Jumat 09 Jun 2017 20:24 WIB

Peneliti IPB: Ini Penyebab Serangan Wereng Batang Cokelat

Petani menunjukkan tanaman padinya yang rusak akibat serangan hama wereng.
Foto: Antara/Siswowidodo
Petani menunjukkan tanaman padinya yang rusak akibat serangan hama wereng.

REPUBLIKA.CO.ID, BOGOR -- Dalam dua bulan ini, Klinik Tanaman Institut Pertanian Bogor (IPB) banyak menerima pesan melalui WhatsApp (WA) dan kiriman foto tentang serangan hama wereng batang coklat (WBC) dari petani-petani jaringan Lembaga Penelitian dan Pengabdian kepada Masyarakat (LPPM) IPB dan anggota Gerakan Petani Nusantara (GPN).  Kondisi ledakan hama ini menyerupai yang terjadi pada tahun 2011/2012, hanya saja lokasinya lebih luas.

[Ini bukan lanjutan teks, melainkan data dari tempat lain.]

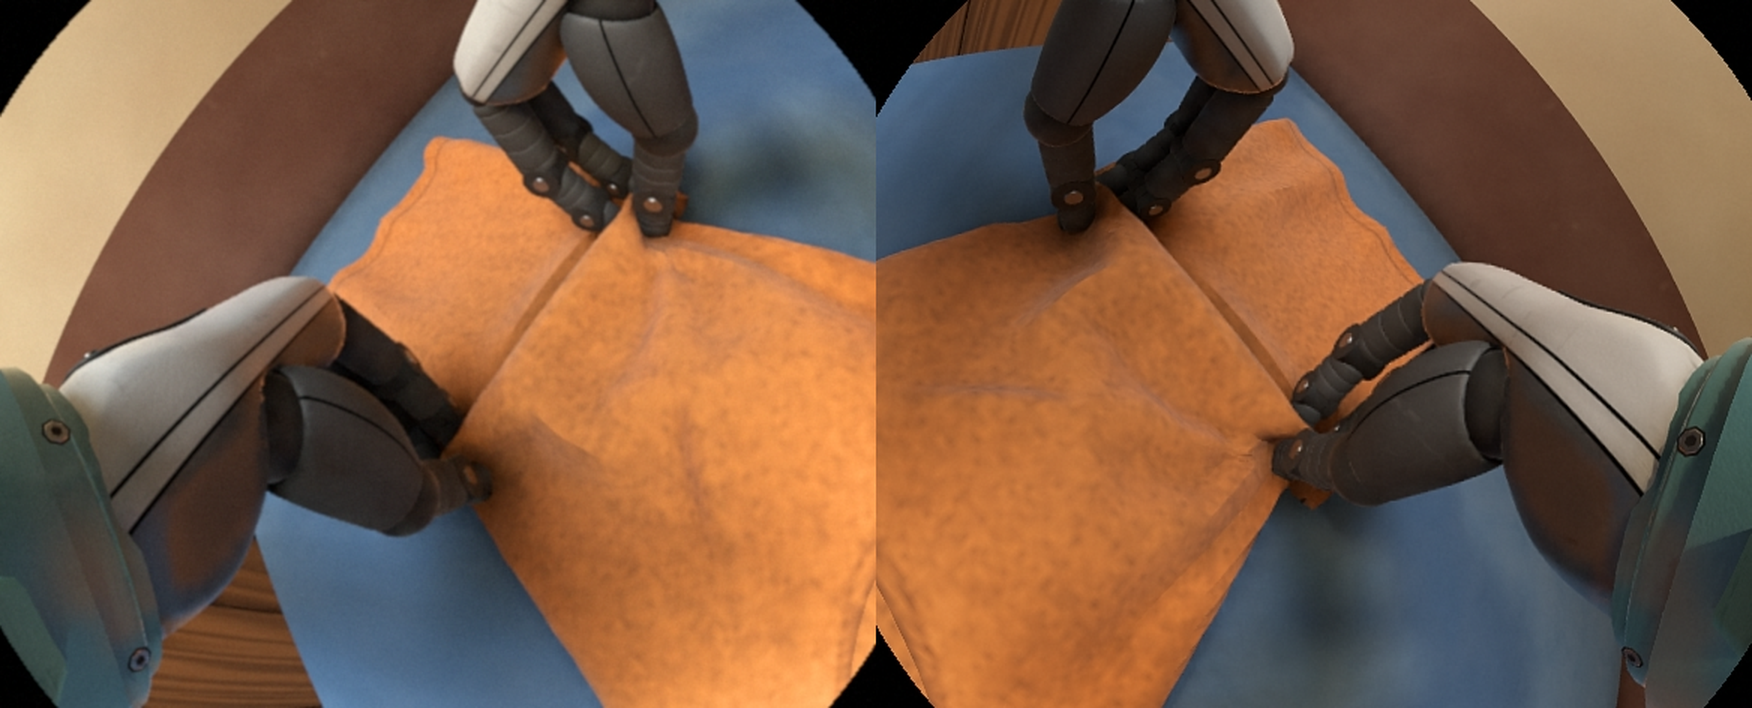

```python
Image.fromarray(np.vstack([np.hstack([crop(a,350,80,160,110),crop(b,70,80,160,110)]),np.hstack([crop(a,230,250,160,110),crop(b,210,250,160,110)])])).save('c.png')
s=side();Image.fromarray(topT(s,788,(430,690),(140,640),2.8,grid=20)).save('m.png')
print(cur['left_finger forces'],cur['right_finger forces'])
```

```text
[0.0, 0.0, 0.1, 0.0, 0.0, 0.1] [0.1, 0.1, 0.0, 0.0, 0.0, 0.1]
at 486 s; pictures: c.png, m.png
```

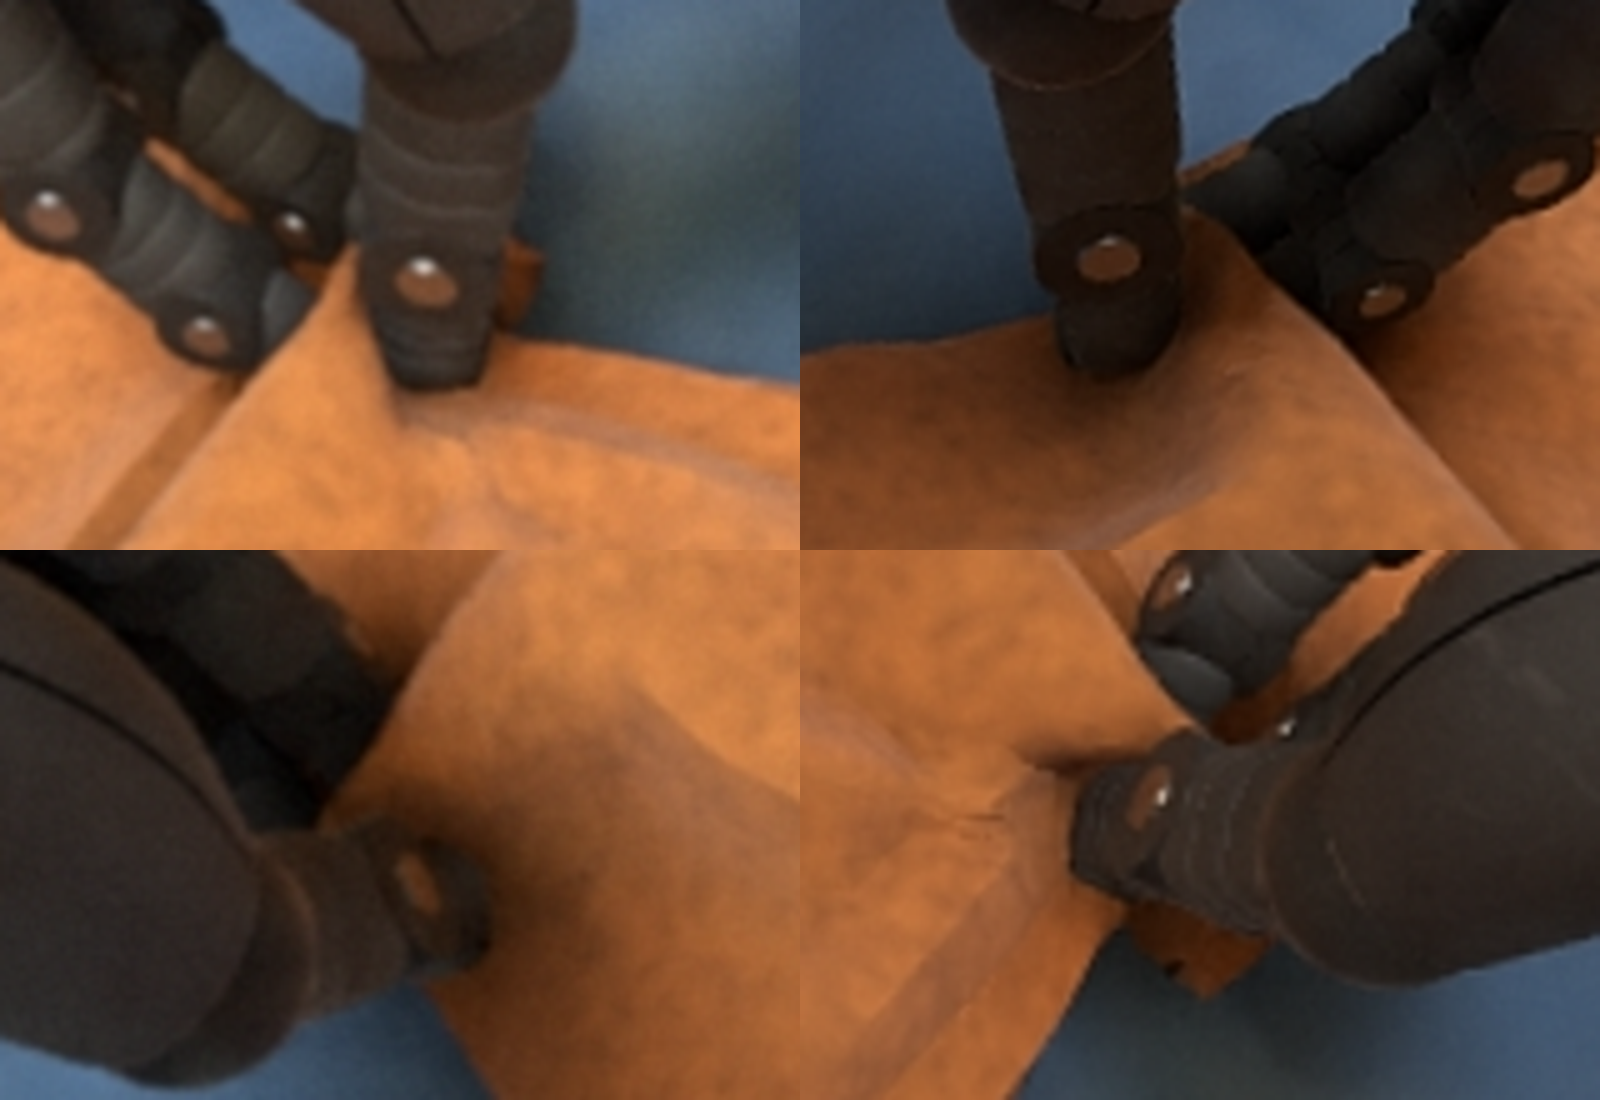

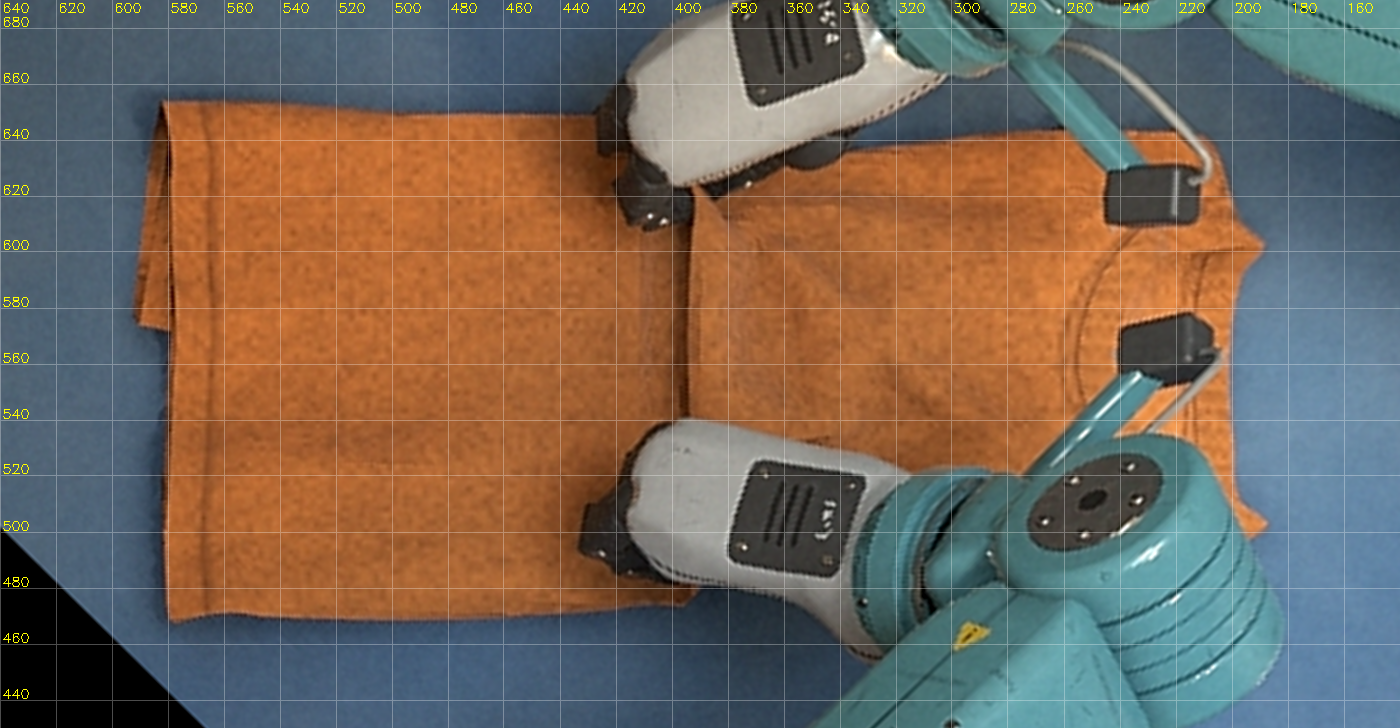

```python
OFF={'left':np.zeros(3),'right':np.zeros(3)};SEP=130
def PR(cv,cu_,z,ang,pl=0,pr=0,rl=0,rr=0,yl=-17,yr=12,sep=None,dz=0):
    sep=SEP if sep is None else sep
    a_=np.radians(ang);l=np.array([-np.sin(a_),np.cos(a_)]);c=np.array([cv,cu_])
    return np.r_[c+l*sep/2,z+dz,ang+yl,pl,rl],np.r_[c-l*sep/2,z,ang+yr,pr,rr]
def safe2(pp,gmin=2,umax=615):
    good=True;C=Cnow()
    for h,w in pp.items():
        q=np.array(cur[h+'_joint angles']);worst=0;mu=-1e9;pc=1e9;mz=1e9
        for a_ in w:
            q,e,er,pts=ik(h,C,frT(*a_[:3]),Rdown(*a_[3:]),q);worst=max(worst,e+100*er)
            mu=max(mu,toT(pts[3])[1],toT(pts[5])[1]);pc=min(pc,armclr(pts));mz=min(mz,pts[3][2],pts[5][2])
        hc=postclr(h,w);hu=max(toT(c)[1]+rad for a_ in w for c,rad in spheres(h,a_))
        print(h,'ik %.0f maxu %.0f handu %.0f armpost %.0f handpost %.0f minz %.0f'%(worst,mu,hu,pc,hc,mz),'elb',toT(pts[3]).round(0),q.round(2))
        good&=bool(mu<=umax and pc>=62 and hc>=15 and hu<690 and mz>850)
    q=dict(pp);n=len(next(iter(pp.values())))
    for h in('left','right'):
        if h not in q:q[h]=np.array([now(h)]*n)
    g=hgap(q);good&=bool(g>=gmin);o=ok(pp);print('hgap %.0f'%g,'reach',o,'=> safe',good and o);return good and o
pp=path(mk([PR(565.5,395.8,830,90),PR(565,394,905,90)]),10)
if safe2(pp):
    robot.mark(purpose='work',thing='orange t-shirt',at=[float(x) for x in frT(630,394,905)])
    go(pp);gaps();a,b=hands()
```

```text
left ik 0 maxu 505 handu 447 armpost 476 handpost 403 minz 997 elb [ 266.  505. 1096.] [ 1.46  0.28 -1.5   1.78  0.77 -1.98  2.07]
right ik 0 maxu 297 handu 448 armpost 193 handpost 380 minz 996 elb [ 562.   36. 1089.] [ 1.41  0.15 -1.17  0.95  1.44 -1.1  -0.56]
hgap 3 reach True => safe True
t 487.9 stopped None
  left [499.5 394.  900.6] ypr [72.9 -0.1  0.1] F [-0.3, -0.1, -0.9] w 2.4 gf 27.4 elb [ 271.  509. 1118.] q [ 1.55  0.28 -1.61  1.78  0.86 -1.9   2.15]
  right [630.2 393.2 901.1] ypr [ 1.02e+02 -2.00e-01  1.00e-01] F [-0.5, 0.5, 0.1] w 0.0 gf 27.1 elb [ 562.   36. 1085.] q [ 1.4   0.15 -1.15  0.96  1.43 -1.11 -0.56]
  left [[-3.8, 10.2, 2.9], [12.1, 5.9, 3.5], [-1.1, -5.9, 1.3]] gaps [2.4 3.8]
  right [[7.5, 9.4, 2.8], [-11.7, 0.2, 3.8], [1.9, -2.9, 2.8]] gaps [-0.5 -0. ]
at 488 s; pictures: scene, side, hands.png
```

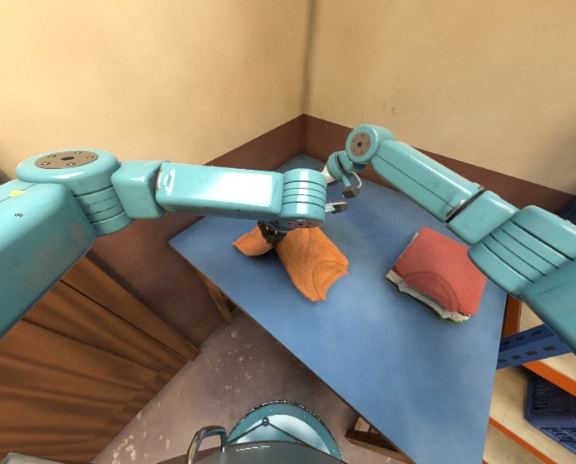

Pada tahun 2011/2012 ledakan hanya terjadi di sentra produksi padi di Pulau Jawa (Jawa Barat, Jawa Tengah, Jawa Timur dan Daerah Istimewa Yogyakarta) dan menyebabkan Indonesia harus impor sekira dua juta ton.  Ledakan WBC yang sekarang juga dilaporkan di daerah lain dan luar Jawa, seperti Pandeglang, Sumatera selatan (OKU dan OKUT), Jambi, Sumut, Lampung dan Sulawesi.

 

Siaran pers IPB yang diterima Republika.co.id, Jumat (9/6) menyebutkan, fenomena ledakan wereng ini selain karena faktor agroklimat ternyata juga dipicu oleh penggunaan pestisida. Penelitian IPB sejak tahun 1986 hingga sekarang menunjukkan hubungan positif antara wereng dan penggunaan pestisida.

Menurut  peneliti di Departemen Proteksi Tanaman, Fakultas Pertanian (Faperta) IPB Dr  Hermanu Triwidodo, penggunaan pestisida mendorong peningkatan serangan wereng. Semakin sering menyemprot, maka peluang terjadinya puso semakin besar.

“Penyebab ledakan adalah pemaksaan penanaman padi yang terus-menerus tanpa jeda, penggunaan insektisida yang terlarang untuk padi, serta pemupukan yang tidak seimbang, serta kesuburan tanah yang kritis,” ujar Hermanu.

Ia mengemukakan, penggunaan pestisida (insektisida, fungisida, herbisida dan bakterisida) pada padi sawah sangat tinggi. Contohnya,  di Karawang (Jawa Barat) rata-rata 11 kali per musim, sedangkan di Klaten (Jawa Tengah)  12 kali per musim.

“Hal ini melemahkan ketahanan ekosistem sawah karena matinya serangga musuh alami, kematian mikrob endofit, kerusakan keanekaragaman hayati mikroflora dan mesofauna dan rusaknya jaring makanan yang kompleks di sawah,” tutur  Hermanu.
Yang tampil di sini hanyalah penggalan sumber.